« Histoire (dé)coloniale de la philosophie française », de Thierry Hoquet : des philosophes contre le colonialisme

Alors que la philosophie des Lumières, au temps de la Révolution française, était censée rayonner vers les colonies des Antilles, l’ancien esclave devenu général Toussaint Louverture (env. 1743-1803) se retrouva mis aux fers. Pourtant, ne faisait-il pas qu’appliquer à Haïti l’idée de progrès de la raison et de la liberté qui venait de triompher à Paris ? Dans Histoire (dé)coloniale de la philosophie française, le philosophe Thierry Hoquet interroge la philosophie à partir de telles contradictions, qui exposent les penseurs, en France, à ce qui s’est joué de l’autre côté des mers, durant les différentes entreprises coloniales menées par leur pays.

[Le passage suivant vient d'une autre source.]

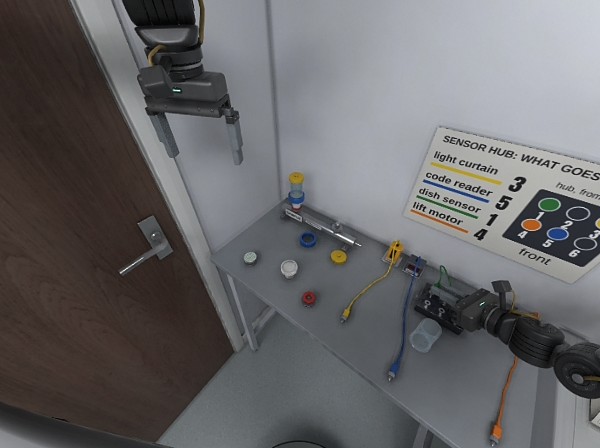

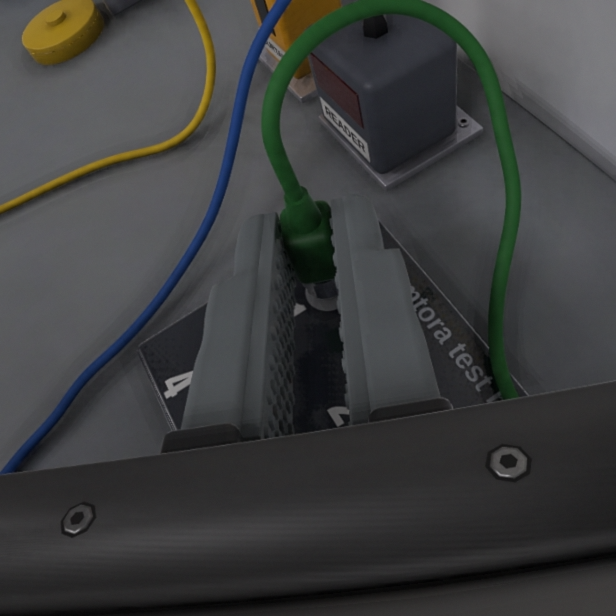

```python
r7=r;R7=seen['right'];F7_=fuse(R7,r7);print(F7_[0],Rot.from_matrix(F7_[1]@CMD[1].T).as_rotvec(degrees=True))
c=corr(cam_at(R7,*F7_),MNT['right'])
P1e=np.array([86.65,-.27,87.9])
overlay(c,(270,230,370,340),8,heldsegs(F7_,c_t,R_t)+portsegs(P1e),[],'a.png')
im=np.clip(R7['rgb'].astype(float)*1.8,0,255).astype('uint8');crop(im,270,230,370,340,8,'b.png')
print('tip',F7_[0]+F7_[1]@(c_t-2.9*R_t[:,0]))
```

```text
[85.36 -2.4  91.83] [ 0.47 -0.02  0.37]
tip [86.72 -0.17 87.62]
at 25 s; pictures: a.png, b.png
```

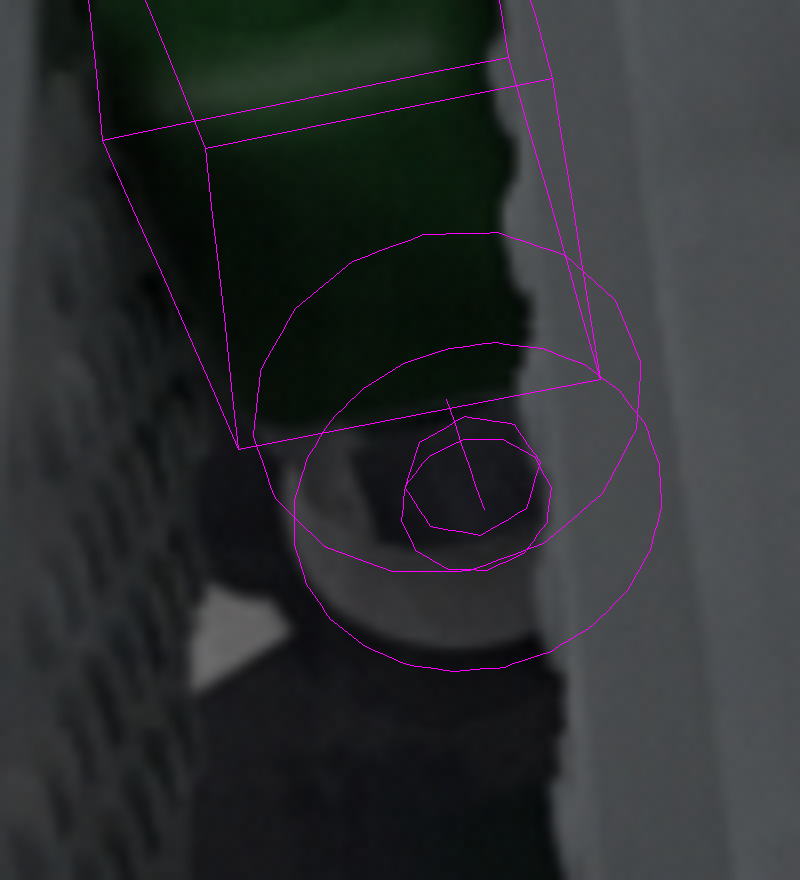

En une série de chapitres chronologiques, dont la première borne est 1492, date du début de la conquête du continent américain par les Européens, le livre examine jusqu’à notre époque les traces laissées par le fait colonial dans les œuvres philosophiques. Tout en reconnaissant que celles-ci ne sont pas exemptes de « cadres de pensée hiérarchiques, dominateurs, racistes », ce projet historiographique entend se démarquer, comme le signale la nuance orthographique dans le titre du livre, de l’approche théorique dite « décoloniale ». « S’il s’agit de (dé)colonial plutôt que de décolonial, explique Thierry Hoquet, c’est que le projet n’est pas de déconstruire des savoirs ou des imaginaires européens supposés dominants et oppressifs, mais de voir au contraire comment la colonisation a provoqué des retours réflexifs et critiques. »

Depuis que Montaigne a fait parler des Indiens tupinamba du Brésil pour s’adresser au roi de France, le rapport à l’autre impliqué par la colonisation produirait un questionnement sur la société française elle-même, malgré les positions complaisantes de certains philosophes à l’égard de la colonisation. Comme chez Henri Bergson, qui ne remettait pas en cause la colonisation de l’Algérie, mais qui a pu être lu dans une perspective postcoloniale par le philosophe Souleymane Bachir Diagne.